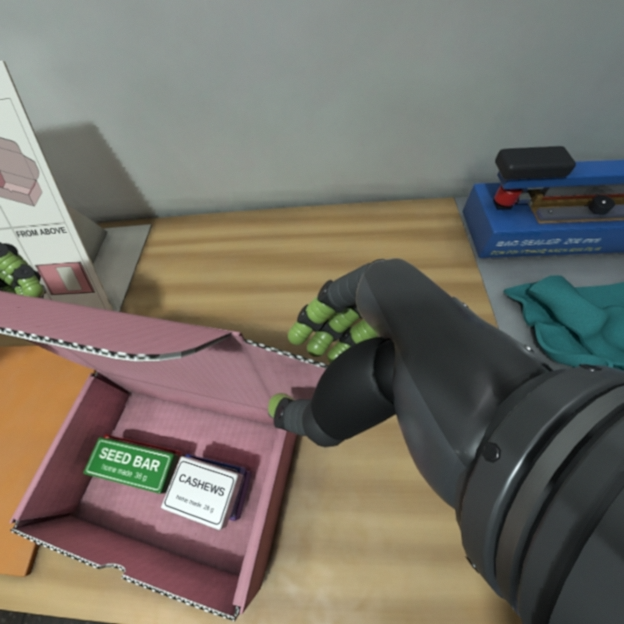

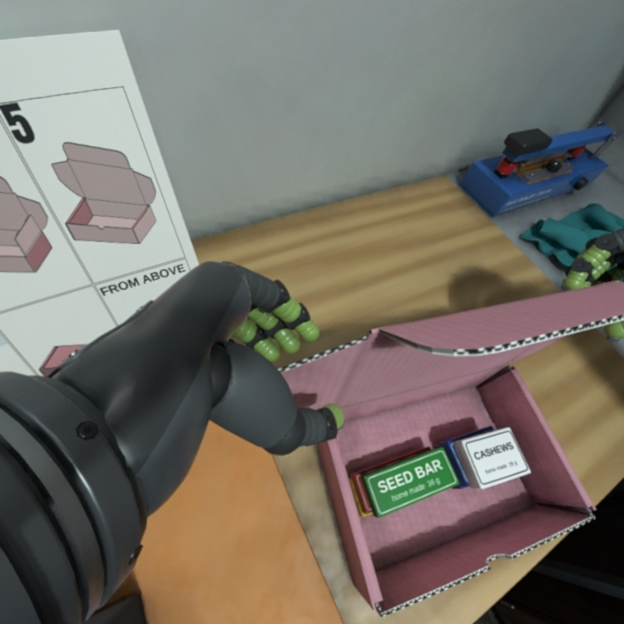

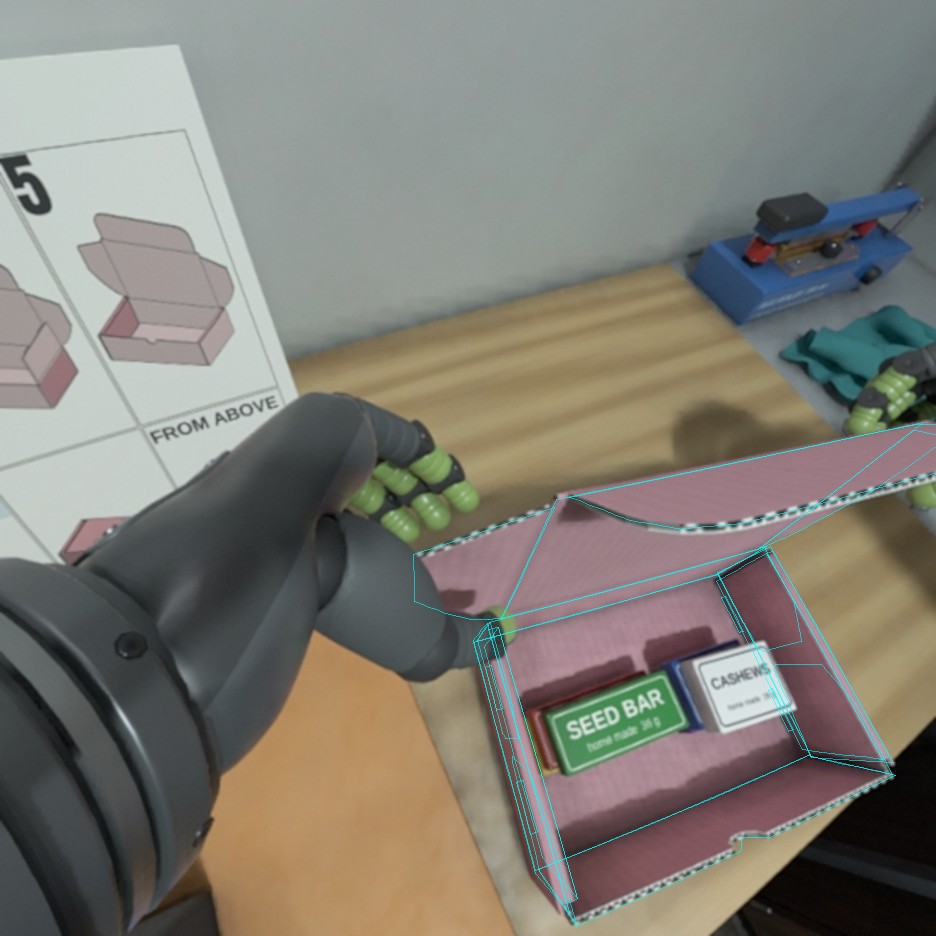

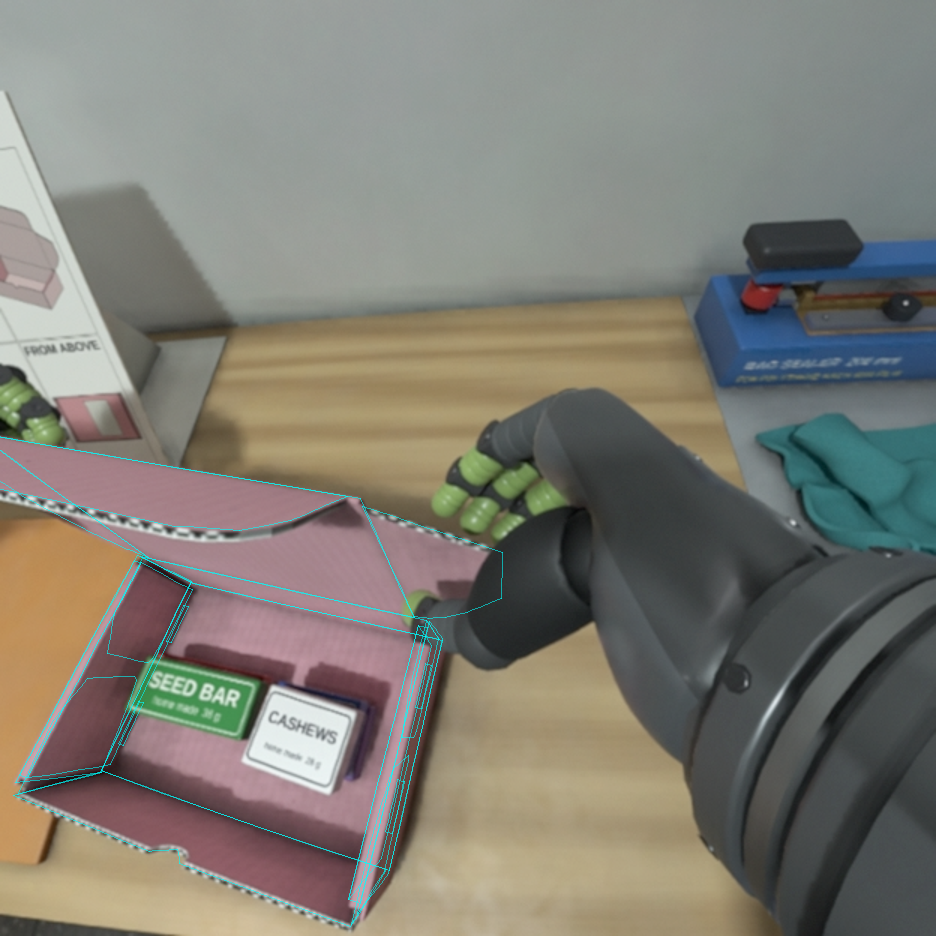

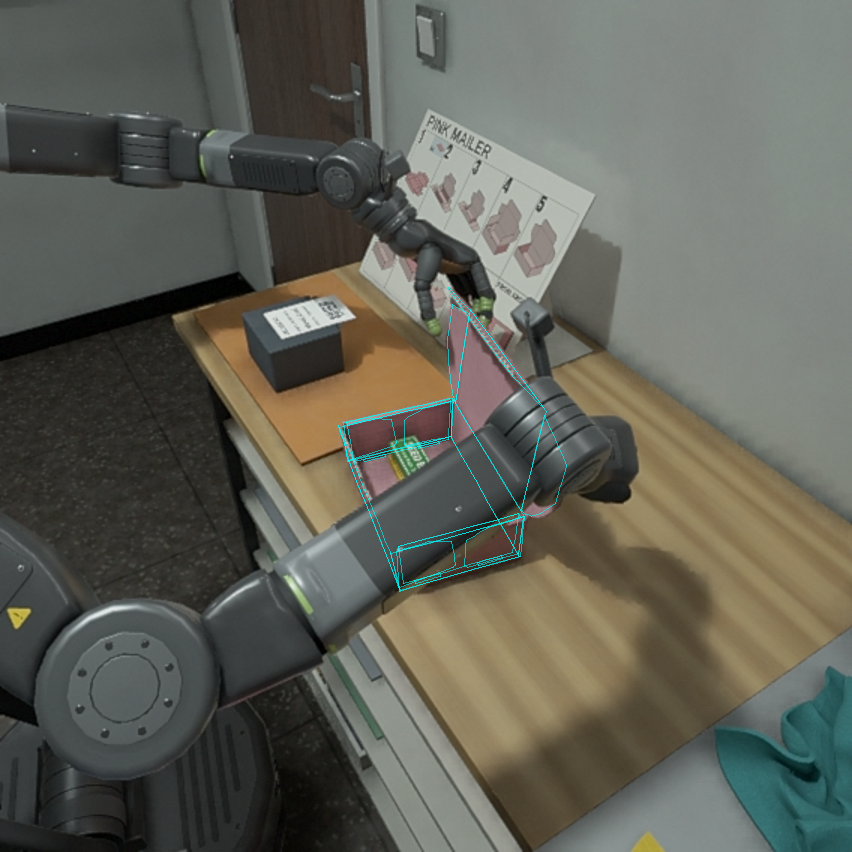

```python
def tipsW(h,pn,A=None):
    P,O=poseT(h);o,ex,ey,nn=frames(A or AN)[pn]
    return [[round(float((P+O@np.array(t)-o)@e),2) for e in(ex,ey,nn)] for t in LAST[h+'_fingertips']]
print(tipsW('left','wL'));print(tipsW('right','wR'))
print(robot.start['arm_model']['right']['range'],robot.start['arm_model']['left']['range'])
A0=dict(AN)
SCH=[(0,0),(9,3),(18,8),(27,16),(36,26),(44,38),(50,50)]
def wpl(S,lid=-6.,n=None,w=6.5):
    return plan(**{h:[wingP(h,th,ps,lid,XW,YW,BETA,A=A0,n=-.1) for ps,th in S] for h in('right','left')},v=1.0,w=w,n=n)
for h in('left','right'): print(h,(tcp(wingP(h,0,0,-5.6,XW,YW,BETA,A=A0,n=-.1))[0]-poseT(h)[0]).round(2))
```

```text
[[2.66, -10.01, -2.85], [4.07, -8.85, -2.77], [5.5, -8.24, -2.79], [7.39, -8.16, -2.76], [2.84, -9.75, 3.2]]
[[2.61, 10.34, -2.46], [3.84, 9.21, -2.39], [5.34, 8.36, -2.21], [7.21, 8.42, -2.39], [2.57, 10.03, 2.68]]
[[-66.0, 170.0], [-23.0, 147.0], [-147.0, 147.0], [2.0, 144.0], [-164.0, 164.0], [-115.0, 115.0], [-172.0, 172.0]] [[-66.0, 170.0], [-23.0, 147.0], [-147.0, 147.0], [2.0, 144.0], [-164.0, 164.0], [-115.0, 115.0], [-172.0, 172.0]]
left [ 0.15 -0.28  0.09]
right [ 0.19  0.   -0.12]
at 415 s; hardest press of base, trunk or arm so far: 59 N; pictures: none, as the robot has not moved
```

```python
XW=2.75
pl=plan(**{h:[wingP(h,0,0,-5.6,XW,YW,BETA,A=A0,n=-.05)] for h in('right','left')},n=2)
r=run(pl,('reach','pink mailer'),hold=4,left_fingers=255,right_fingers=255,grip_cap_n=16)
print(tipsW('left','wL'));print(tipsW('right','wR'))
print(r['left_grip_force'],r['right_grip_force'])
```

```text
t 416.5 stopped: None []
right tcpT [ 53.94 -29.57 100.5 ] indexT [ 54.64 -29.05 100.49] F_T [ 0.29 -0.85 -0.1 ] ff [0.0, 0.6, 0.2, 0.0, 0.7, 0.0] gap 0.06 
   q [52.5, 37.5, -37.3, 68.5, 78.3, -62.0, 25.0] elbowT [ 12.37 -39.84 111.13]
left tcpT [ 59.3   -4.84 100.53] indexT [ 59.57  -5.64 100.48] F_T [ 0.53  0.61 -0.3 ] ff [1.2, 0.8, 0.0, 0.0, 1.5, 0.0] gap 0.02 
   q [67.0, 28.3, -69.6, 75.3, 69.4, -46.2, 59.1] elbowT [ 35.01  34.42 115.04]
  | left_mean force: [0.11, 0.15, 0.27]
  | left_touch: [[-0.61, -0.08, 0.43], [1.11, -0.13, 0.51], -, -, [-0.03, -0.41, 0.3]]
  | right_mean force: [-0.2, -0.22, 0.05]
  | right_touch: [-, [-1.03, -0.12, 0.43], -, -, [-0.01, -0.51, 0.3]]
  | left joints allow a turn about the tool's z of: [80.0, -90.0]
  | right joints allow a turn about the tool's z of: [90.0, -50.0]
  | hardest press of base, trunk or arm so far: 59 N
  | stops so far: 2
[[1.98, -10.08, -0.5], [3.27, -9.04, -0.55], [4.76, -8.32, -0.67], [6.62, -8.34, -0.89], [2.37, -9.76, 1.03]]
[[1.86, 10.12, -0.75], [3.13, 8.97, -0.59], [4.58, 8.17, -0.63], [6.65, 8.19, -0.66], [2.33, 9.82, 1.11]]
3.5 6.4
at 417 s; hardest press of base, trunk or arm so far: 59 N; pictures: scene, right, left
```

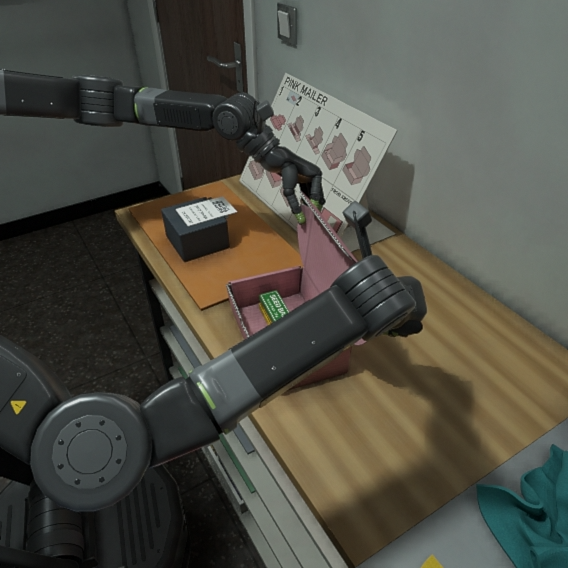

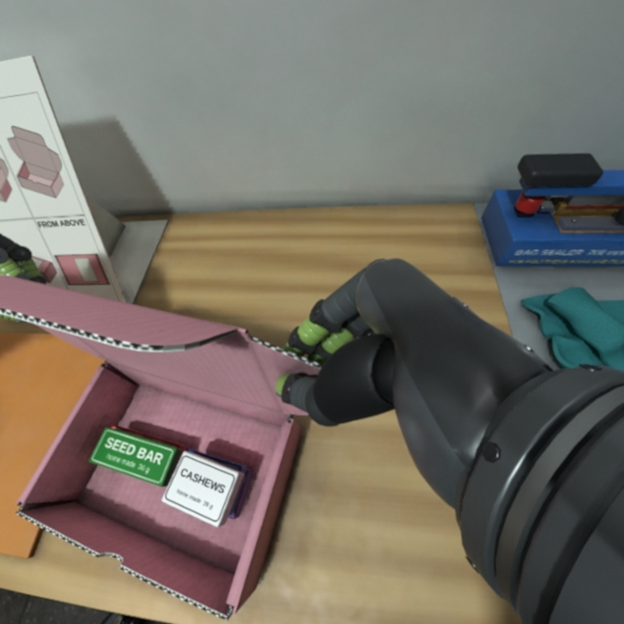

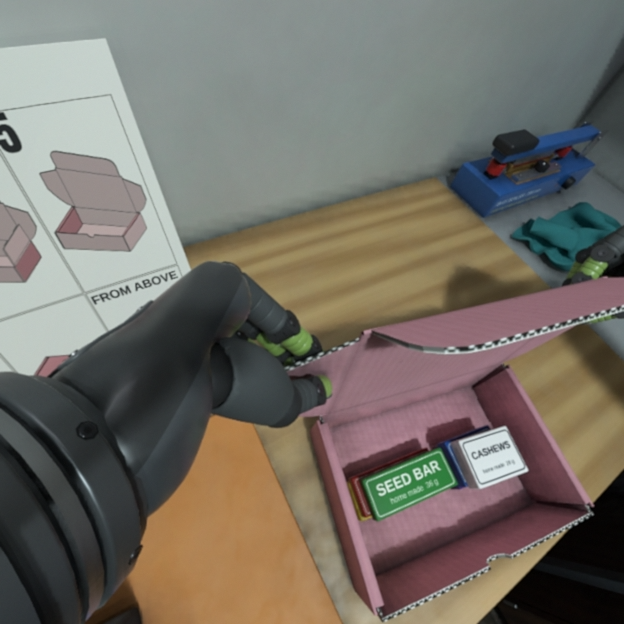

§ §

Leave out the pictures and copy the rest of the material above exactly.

```python
def tipsW(h,pn,A=None):
    P,O=poseT(h);o,ex,ey,nn=frames(A or AN)[pn]
    return [[round(float((P+O@np.array(t)-o)@e),2) for e in(ex,ey,nn)] for t in LAST[h+'_fingertips']]
print(tipsW('left','wL'));print(tipsW('right','wR'))
print(robot.start['arm_model']['right']['range'],robot.start['arm_model']['left']['range'])
A0=dict(AN)
SCH=[(0,0),(9,3),(18,8),(27,16),(36,26),(44,38),(50,50)]
def wpl(S,lid=-6.,n=None,w=6.5):
    return plan(**{h:[wingP(h,th,ps,lid,XW,YW,BETA,A=A0,n=-.1) for ps,th in S] for h in('right','left')},v=1.0,w=w,n=n)
for h in('left','right'): print(h,(tcp(wingP(h,0,0,-5.6,XW,YW,BETA,A=A0,n=-.1))[0]-poseT(h)[0]).round(2))
```

```text
[[2.66, -10.01, -2.85], [4.07, -8.85, -2.77], [5.5, -8.24, -2.79], [7.39, -8.16, -2.76], [2.84, -9.75, 3.2]]
[[2.61, 10.34, -2.46], [3.84, 9.21, -2.39], [5.34, 8.36, -2.21], [7.21, 8.42, -2.39], [2.57, 10.03, 2.68]]
[[-66.0, 170.0], [-23.0, 147.0], [-147.0, 147.0], [2.0, 144.0], [-164.0, 164.0], [-115.0, 115.0], [-172.0, 172.0]] [[-66.0, 170.0], [-23.0, 147.0], [-147.0, 147.0], [2.0, 144.0], [-164.0, 164.0], [-115.0, 115.0], [-172.0, 172.0]]
left [ 0.15 -0.28  0.09]
right [ 0.19  0.   -0.12]
at 415 s; hardest press of base, trunk or arm so far: 59 N; pictures: none, as the robot has not moved
```

```python
XW=2.75
pl=plan(**{h:[wingP(h,0,0,-5.6,XW,YW,BETA,A=A0,n=-.05)] for h in('right','left')},n=2)
r=run(pl,('reach','pink mailer'),hold=4,left_fingers=255,right_fingers=255,grip_cap_n=16)
print(tipsW('left','wL'));print(tipsW('right','wR'))
print(r['left_grip_force'],r['right_grip_force'])
```

```text
t 416.5 stopped: None []
right tcpT [ 53.94 -29.57 100.5 ] indexT [ 54.64 -29.05 100.49] F_T [ 0.29 -0.85 -0.1 ] ff [0.0, 0.6, 0.2, 0.0, 0.7, 0.0] gap 0.06 
   q [52.5, 37.5, -37.3, 68.5, 78.3, -62.0, 25.0] elbowT [ 12.37 -39.84 111.13]
left tcpT [ 59.3   -4.84 100.53] indexT [ 59.57  -5.64 100.48] F_T [ 0.53  0.61 -0.3 ] ff [1.2, 0.8, 0.0, 0.0, 1.5, 0.0] gap 0.02 
   q [67.0, 28.3, -69.6, 75.3, 69.4, -46.2, 59.1] elbowT [ 35.01  34.42 115.04]
  | left_mean force: [0.11, 0.15, 0.27]
  | left_touch: [[-0.61, -0.08, 0.43], [1.11, -0.13, 0.51], -, -, [-0.03, -0.41, 0.3]]
  | right_mean force: [-0.2, -0.22, 0.05]
  | right_touch: [-, [-1.03, -0.12, 0.43], -, -, [-0.01, -0.51, 0.3]]
  | left joints allow a turn about the tool's z of: [80.0, -90.0]
  | right joints allow a turn about the tool's z of: [90.0, -50.0]
  | hardest press of base, trunk or arm so far: 59 N
  | stops so far: 2
[[1.98, -10.08, -0.5], [3.27, -9.04, -0.55], [4.76, -8.32, -0.67], [6.62, -8.34, -0.89], [2.37, -9.76, 1.03]]
[[1.86, 10.12, -0.75], [3.13, 8.97, -0.59], [4.58, 8.17, -0.63], [6.65, 8.19, -0.66], [2.33, 9.82, 1.11]]
3.5 6.4
at 417 s; hardest press of base, trunk or arm so far: 59 N; pictures: scene, right, left
```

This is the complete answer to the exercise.